The US Navy said the destroyer USS John Finn transited through a corridor in the Taiwan Strait that separates China from Taiwan, saying that was "beyond the territorial sea of any coastal state". "US warships and planes have caused trouble and provocation on China's doorstep, and carried out large-scale, high-frequency activities in waters and airspace around China," Chinese Defence Ministry spokesperson Colonel Wu Qian at a briefing.

Wu said China's response in driving away the ship was "justified, reasonable, professional and restrained", adding that the Chinese military will "continue to organise relevant military operations" around the Taiwan Strait on a regular basis as part of its training.

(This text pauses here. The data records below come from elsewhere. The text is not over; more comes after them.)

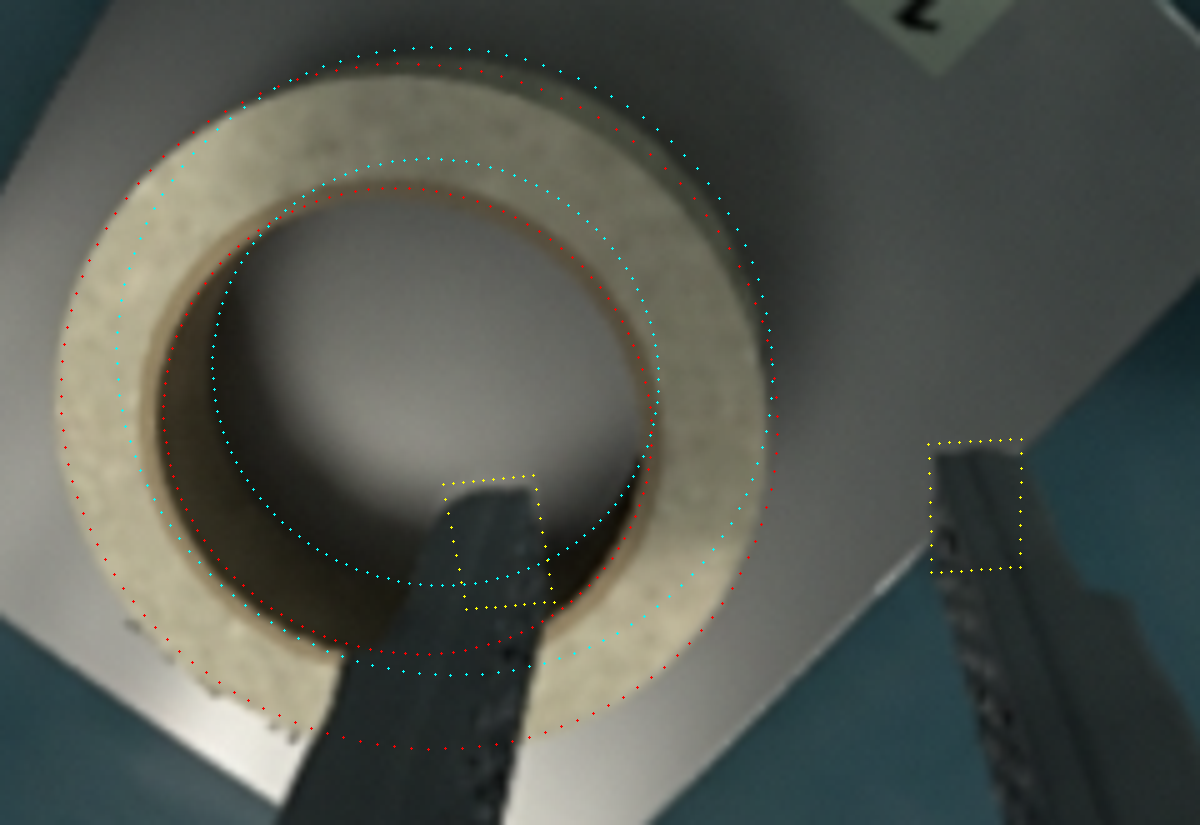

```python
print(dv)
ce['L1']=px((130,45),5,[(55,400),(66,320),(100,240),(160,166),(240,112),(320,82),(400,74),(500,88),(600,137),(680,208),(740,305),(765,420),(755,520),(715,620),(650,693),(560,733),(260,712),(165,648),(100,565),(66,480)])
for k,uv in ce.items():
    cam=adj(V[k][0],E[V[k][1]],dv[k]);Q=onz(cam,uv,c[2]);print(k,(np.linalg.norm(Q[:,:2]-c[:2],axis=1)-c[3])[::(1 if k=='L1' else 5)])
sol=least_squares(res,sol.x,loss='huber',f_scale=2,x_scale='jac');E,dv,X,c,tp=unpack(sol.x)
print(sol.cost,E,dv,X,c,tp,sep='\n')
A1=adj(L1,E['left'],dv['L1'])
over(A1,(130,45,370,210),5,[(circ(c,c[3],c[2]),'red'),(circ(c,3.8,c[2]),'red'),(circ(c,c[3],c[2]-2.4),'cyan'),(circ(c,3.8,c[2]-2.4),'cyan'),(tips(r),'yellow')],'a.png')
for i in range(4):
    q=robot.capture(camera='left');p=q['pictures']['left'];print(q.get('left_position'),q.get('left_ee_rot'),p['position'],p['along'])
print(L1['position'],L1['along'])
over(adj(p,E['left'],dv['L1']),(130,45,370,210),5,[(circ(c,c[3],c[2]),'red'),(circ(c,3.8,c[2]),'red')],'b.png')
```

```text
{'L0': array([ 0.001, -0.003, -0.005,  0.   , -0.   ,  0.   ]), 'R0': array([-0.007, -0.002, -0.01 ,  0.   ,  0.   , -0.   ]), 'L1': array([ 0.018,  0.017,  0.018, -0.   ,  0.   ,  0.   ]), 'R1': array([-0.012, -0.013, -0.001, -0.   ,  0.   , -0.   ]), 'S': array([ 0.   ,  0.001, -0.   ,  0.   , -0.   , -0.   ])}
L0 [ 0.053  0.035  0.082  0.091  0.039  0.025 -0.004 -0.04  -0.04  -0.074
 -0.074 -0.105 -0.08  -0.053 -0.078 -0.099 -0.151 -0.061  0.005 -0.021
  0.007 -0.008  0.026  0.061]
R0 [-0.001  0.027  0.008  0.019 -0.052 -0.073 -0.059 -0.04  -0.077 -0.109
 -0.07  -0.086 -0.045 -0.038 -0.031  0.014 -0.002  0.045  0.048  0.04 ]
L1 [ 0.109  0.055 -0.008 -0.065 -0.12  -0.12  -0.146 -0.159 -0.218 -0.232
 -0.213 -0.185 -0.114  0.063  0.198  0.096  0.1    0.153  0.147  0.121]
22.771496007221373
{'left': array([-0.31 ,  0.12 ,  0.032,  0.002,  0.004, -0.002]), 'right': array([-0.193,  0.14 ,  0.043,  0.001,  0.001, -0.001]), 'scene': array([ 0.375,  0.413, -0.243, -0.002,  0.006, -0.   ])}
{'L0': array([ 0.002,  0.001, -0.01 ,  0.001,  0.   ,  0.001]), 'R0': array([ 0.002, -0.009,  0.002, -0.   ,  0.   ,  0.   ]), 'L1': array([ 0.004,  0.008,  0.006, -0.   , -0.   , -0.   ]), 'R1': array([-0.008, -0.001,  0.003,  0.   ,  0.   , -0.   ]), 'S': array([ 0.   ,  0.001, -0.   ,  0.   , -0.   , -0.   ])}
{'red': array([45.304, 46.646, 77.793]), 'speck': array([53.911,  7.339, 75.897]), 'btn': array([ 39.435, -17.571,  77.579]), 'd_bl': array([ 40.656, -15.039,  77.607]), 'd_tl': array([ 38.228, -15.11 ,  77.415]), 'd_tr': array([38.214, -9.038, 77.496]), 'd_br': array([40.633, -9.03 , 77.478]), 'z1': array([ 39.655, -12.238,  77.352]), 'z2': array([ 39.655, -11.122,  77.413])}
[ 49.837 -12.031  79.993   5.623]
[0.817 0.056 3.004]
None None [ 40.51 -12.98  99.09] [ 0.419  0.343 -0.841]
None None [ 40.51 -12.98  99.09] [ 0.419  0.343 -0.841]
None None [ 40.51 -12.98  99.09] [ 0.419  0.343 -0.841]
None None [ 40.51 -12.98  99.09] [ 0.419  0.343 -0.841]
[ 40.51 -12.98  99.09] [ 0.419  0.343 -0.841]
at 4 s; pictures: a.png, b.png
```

“The United States side should stop abusing international law, cease all dangerous and provocative behaviour, and strictly restrain the activities of front-line troops, which is the fundamental way to avoid accidents at sea and in the air,” he added. China agreed to resume military contacts with the US at a meeting last November between Presidents Joe Biden and Xi Jinping in California.

US support to Taiwan

In part, the argument for doing so was to be able to manage an unintentional collision or other incident that could happen as both sides hold drills and patrol the waters in regional hotspots including the Taiwan Strait and the South China Sea. However, the US defends its actions as in line with international laws that guarantee freedom of navigation.

“No member of the international community should be intimidated or coerced into giving up their rights and freedoms. The United States military flies, sails and operates anywhere international law allows,” the US Navy's 7th Fleet said in a news release on the John Finn's transit of the Strait.

The United States is Taiwan's most important international backer and arms seller despite the lack of formal diplomatic ties. China has repeatedly warned the United States to stop its support for Taiwan and the issue is a constant irritant in China-US relations.

This comes after a delegation of US lawmakers visited Taiwan and told the newly-formed government to ‘rest assured’ that they have firm support from Washington during a meeting on Thursday with President-elect Lai Ching-te and President Tsai Ing-wen. Lai expressed hopes that the United States can continue to firmly support Taiwan.

China's military activities

Beijing strongly condemned Lai Ching-te's election and appears set to continue its policy of refusing to engage with the island's government - a practice that's been in place since Tsai Ing-wen's election in 2016. China's campaign of intimidation against Taiwan includes the regular deployment of Chinese warships and planes in waters and airspace around the island, often crossing the middle line of the 160-kilometre-wide Taiwan Strait that divides them. The two split following the seizure of power by Mao Zedong's Communists on the Chinese mainland.

Between Sunday and early Monday morning, four Chinese warplanes and four navy ships, as well as six surveillance balloons, were detected around Taiwan, the Defence Ministry said. Taiwan's military monitored the situation with combat aircraft, navy vessels and land-based missile systems, the ministry said.